Drawing to Understand Composition 2nd Quarter

Your job is to sketch the important compositional elements and key figures of both artworks.

Now the key word here is SKETCH.  This is not to be a perfect copy, nor it is not to be a perfect forgery that captures every nuance; it is to be a quick little drawing.

Really, don’t spend more than five minutes on each drawing.  I am talking to you, “AP-Studio-Art-Student-and-Obsessive-Compulsive-Drawer.”  Seriously, don’t go crazy with this.

What I Am Looking For

I am not looking for realism, proportion, anatomy, shading, or any of those things.  I only want to see the important elements and where they reside in the picture.  Treat this like a tableaux vivant:  decide what is important in the picture and then show me that.

What I want to see are stick figures and sausage people lined up in relatively the right place on the page.  I want to know where the light is coming from.  I want to know where the implied lines are leading my eye.  I want to know where the horizon line might be.

I will be grading this not on artistic skill nor aesthetics.  I will be grading on how well it replicates the important elements of the work.

…and I have one more question.

After you have sketched both images, and figured out all of the key elements, I want you to tell me:

How are these two images similar compositionally?



Materials List

  • The sketch can be done on notebook paper or any other similar material
  • A normal #2 pencil will do the job just fine
  • Whatever you draw… take a picture of it and send me that picture

What I Hope This Accomplishes For You

This exercise is like a tableaux vivant:  it is designed to help you pay attention to what is important in a work of art.  By taking the time to quickly sketch out a complex work, we can break it down and see all of its components.

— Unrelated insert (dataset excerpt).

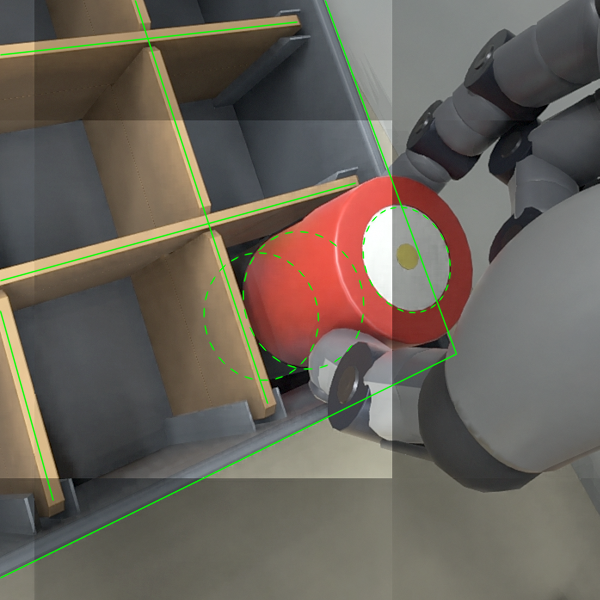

It is also my hope that this will become a tool for you to use on tests, when taking notes, or anytime you are wanting to investigate a work of art.  Taking five minutes to quickly sketch your first impressions can do a lot to inform you about the work.

How You are Turning In Your Work

As you know, I don’t want posters, glitter, and feathers.  For this assignment, once you have completed your sketch, photograph it and send me that photo.  You may email the photo, email me a link to the photo, or bring it in on a portable drive.  If you absolutely must, I will take a physical photo.

I will not grade an image on a phone.

Turning in Work Electronically

You are most likely giving me some sort of file.  To make things easier, and to ensure that you receive credit for your work, be sure to include your name in the file name, like this:

Names in File Names Example

Photos of your sketches are due Tuesday 12/1/15,  by 11 p.m. This is a formative grade.